Yahoo management noted that shipments without return addresses will be considered suspicious and may be destroyed.

“Mailrooms and post offices nationwide are on alert,” according to the e-mail. “Do the right thing for you and your customers, and label your shipments with professional concern.”

One e-tailer, TheSmileBox.com, had already received three customer calls by Oct. 17 to make sure the package was legitimate before they opened it.

“I guess I'm going to start putting a small sticker on the outside of each box by the label with something like 'sent to you by:',” said Shannon Rubio, owner of TheSmileBox.com, Houston.

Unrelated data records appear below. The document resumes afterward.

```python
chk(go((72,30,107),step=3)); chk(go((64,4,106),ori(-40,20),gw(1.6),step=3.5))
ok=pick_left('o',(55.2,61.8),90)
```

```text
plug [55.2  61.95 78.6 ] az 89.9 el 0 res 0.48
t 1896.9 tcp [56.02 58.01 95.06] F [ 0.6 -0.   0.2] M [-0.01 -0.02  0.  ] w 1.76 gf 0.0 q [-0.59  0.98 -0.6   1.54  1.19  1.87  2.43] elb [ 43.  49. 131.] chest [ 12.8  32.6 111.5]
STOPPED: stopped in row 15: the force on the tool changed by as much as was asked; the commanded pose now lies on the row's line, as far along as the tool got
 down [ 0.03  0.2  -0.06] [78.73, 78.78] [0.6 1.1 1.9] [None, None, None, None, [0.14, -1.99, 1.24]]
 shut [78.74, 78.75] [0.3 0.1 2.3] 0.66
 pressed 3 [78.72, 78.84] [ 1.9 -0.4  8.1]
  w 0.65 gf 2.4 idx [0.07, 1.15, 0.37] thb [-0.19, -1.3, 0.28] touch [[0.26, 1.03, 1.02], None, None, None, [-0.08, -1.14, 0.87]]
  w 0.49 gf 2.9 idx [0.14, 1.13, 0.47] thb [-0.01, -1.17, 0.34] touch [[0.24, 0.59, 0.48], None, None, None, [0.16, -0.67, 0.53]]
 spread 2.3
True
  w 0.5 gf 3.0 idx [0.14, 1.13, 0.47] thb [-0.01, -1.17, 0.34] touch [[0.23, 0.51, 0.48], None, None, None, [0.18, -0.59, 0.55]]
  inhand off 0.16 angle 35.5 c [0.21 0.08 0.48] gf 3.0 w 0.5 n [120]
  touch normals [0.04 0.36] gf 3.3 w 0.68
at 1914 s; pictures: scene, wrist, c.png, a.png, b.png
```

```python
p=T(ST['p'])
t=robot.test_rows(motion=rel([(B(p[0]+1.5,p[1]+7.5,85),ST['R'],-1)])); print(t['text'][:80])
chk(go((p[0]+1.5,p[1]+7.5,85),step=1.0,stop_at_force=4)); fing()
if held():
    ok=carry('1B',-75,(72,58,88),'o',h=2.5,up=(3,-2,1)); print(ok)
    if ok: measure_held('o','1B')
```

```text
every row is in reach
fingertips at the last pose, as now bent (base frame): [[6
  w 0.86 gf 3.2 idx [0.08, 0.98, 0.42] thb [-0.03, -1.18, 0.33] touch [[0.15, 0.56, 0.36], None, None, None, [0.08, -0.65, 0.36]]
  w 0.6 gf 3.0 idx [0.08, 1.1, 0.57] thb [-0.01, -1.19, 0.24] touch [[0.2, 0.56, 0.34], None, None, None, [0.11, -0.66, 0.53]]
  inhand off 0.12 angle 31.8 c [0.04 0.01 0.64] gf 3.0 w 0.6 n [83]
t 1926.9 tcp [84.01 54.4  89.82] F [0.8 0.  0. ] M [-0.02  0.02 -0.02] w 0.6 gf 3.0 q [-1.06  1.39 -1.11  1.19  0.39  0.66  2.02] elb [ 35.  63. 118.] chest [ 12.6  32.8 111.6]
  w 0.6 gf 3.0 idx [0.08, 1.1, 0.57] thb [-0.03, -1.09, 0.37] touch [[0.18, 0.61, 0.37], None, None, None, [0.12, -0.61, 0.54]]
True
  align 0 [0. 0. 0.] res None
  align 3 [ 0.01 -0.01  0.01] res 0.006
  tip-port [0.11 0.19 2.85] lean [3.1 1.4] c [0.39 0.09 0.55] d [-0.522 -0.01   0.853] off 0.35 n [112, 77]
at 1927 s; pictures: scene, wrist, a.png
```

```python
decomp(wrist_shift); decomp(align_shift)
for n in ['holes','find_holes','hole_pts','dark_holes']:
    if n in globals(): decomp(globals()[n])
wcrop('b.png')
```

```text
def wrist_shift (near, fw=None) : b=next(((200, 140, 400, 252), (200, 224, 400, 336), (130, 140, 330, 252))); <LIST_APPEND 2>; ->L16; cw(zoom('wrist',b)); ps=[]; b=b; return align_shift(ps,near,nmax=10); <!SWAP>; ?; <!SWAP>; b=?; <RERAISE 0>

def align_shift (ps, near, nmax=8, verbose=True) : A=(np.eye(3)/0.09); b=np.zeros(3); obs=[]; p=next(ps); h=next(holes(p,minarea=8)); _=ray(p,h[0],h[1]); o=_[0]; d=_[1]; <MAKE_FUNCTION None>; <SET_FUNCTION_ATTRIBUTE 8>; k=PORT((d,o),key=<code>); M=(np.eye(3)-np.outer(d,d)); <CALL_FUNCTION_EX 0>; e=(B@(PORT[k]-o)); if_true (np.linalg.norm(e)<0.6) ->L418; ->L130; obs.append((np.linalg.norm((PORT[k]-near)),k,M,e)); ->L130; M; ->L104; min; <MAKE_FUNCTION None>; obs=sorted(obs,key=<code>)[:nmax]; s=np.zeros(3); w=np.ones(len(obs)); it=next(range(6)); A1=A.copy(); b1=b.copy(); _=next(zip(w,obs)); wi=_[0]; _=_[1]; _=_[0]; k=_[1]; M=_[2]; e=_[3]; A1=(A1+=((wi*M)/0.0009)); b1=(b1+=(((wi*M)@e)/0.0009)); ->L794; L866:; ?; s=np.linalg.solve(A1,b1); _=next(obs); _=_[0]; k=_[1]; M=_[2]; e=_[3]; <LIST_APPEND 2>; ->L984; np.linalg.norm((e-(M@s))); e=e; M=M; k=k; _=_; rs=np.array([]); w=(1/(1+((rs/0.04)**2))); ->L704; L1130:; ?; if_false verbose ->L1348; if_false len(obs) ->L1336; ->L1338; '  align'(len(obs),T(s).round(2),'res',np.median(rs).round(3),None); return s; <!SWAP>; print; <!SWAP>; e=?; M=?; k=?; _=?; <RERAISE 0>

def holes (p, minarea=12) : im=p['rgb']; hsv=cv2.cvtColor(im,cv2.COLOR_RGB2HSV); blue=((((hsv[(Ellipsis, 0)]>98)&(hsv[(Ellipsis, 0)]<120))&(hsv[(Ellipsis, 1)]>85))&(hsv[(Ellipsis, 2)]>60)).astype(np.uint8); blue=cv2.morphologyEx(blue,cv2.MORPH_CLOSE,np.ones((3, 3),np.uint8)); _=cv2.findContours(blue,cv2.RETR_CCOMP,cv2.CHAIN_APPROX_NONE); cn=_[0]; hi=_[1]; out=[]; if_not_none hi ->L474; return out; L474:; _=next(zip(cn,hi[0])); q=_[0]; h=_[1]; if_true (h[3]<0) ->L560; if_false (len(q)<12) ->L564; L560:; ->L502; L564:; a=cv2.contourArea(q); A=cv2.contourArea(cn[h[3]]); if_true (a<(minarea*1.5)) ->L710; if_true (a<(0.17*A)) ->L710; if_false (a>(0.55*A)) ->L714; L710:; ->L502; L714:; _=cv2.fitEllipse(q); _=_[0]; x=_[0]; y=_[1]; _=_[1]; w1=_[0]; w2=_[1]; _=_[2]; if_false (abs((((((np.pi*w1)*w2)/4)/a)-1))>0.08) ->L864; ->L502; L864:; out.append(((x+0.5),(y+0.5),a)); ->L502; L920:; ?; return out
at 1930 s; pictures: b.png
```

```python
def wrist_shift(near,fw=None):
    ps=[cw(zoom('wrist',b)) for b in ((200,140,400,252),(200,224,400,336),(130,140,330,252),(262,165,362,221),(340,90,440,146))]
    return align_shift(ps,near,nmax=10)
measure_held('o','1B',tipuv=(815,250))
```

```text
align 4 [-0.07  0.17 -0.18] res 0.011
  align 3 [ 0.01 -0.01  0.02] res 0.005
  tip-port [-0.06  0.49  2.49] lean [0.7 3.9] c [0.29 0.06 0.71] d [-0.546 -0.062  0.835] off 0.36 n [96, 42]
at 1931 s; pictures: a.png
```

Some Yahoo stores had already made changes. One e-tailer noted that, in the return address on its UPS labels, the company is also printing: “Questions about shipment? Phone 800 –.”

Another e-tailer, Marty Hewes with Partshelf.com, wrote: “One thing we have always done, and I think it's really helping now, is to fold up a copy of the invoice and put it in one of those clear document holders on the outside of the box. Our return address and phone number shows through the envelope, so they know who it's from and postal inspectors would feel a little better about it with a clear ID of the sender on it.”